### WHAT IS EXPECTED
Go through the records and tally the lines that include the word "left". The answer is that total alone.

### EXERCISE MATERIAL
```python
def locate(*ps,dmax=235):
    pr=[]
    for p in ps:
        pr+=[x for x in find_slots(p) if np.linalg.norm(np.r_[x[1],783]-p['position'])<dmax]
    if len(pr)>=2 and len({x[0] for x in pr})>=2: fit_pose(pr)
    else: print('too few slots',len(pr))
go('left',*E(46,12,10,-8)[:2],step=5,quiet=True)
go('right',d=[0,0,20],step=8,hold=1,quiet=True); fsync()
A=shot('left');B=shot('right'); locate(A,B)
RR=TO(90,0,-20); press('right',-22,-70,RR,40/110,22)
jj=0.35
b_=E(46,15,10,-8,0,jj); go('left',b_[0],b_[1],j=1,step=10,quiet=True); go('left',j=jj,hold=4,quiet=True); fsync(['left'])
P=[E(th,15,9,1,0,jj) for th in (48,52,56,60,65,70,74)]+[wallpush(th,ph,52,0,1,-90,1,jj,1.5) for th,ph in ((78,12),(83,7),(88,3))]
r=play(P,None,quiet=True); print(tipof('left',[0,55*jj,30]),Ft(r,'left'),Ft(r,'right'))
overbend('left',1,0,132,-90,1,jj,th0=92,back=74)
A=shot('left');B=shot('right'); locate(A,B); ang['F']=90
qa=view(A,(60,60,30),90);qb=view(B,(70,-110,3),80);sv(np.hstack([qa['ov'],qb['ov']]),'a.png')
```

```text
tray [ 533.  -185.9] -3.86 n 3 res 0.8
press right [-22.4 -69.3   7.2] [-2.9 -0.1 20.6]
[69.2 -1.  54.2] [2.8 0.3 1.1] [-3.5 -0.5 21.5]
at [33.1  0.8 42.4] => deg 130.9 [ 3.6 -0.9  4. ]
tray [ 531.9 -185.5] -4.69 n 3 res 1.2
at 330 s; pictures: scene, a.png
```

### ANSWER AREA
6